AppleはITP 2.0に応じてStorage Access APIというものを用意しており、
これを使うことによってcookieの保持を緩和させてくれるようです。

参考文献 http://b.hatena.ne.jp/entry/s/webkit.org/blog/8124/introducing-storage-access-api/

細かい仕様に関しては、様々なサイトが解説をしています。
個人的にこのサイトがわかりやすかったので、気になる方は読んでみてください。

『「サードパーティクッキー」が危険な理由を正しく知りましょう』 http://ascii.jp/elem/000/000/654/654929/

各社の対応状態

半年前の記事ですが、各社この状態からそこまで大きく動いてないのではないかという印象です。
ITP 2.0になって、Facebookは少し厳しくなったかも?

ただ、Safariユーザーの人口自体があまり大きくないこともあり、
ITPのせいで我が社は終わりだー! ってほど絶望的ではない気もします。
このあたりは各社それぞれ対策を講じていると思うので、自力で調べてみてください。

『iOS11 safari のITP(Intelligent Tracking Prevention)の各社対応まとめ』 http://adworld.hatenablog.com/entry/2017/09/21/012010

補足:Google AnalyticsのITP対応について

冒頭で話していた、なぜGA連携なら問題がないのかという件です。

CriteoなどはITPに対して対策を示せていない状態ですが、
Googleに関しては、Google Analytics(GA)と連携をする、
もしくは管理画面から発行されるグローバルサイトタグを埋めれば、CV含めて問題なく計測できます。

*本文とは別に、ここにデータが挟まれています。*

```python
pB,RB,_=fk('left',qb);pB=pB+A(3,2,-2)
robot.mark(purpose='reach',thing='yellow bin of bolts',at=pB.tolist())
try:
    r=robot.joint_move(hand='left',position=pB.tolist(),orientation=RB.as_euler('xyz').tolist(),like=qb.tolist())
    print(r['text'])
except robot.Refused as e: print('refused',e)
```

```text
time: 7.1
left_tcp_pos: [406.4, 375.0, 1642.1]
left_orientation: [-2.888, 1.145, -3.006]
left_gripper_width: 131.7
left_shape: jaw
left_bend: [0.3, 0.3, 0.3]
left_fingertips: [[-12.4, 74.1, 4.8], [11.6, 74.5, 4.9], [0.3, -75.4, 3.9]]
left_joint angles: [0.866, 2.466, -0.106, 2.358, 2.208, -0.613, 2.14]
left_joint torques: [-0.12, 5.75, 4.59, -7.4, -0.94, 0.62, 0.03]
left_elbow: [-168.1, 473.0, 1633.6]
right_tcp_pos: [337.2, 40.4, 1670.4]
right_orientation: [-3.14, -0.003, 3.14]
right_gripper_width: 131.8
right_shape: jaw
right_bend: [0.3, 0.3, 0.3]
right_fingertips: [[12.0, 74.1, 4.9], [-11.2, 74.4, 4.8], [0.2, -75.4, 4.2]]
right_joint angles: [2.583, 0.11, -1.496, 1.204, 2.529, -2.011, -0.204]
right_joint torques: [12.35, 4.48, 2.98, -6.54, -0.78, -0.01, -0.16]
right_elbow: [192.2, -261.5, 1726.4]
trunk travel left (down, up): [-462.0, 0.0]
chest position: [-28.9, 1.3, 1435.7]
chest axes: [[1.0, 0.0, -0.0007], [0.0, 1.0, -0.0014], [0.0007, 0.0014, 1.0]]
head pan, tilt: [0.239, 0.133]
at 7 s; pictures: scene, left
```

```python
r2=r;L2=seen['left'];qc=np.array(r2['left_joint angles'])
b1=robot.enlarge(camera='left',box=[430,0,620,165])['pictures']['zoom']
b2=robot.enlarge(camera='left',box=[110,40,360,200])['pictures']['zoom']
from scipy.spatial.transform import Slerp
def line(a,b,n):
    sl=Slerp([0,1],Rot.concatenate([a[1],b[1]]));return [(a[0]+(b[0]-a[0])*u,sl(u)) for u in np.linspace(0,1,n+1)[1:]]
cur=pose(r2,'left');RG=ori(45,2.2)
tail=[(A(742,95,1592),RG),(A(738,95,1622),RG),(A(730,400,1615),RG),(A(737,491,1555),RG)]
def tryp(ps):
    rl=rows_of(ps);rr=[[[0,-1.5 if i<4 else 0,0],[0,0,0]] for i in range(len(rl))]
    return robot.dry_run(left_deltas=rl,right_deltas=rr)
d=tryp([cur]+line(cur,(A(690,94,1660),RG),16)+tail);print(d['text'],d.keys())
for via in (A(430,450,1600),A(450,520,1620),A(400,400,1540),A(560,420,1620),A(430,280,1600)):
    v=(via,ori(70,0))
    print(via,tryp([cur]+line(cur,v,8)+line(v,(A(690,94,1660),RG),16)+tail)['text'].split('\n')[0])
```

最後は、なんでGAなら問題ないのか、について解説してこの記事を締めくくりたいと思います。

結論:これ見ればOK
https://www.nexal.co.jp/blogs/2061.html

この記事を読んでいる時点で、テック側の知識が少ないと予想されますので
最初からしっっかり読まないと理解できないと思います。

個人的な解釈では下記のイメージです。
・クッキー自体は自分のサイトとしか行わないからファーストパーティー扱い
・GAのjavascriptが何やら動いて、なぜか情報だけはGAに行く
・でもGoogleドメインとのクッキーのやり取りはないから、やっぱりファーストパーティー扱い

とりあえずGoogleすごいとだけ思っておけばOKです。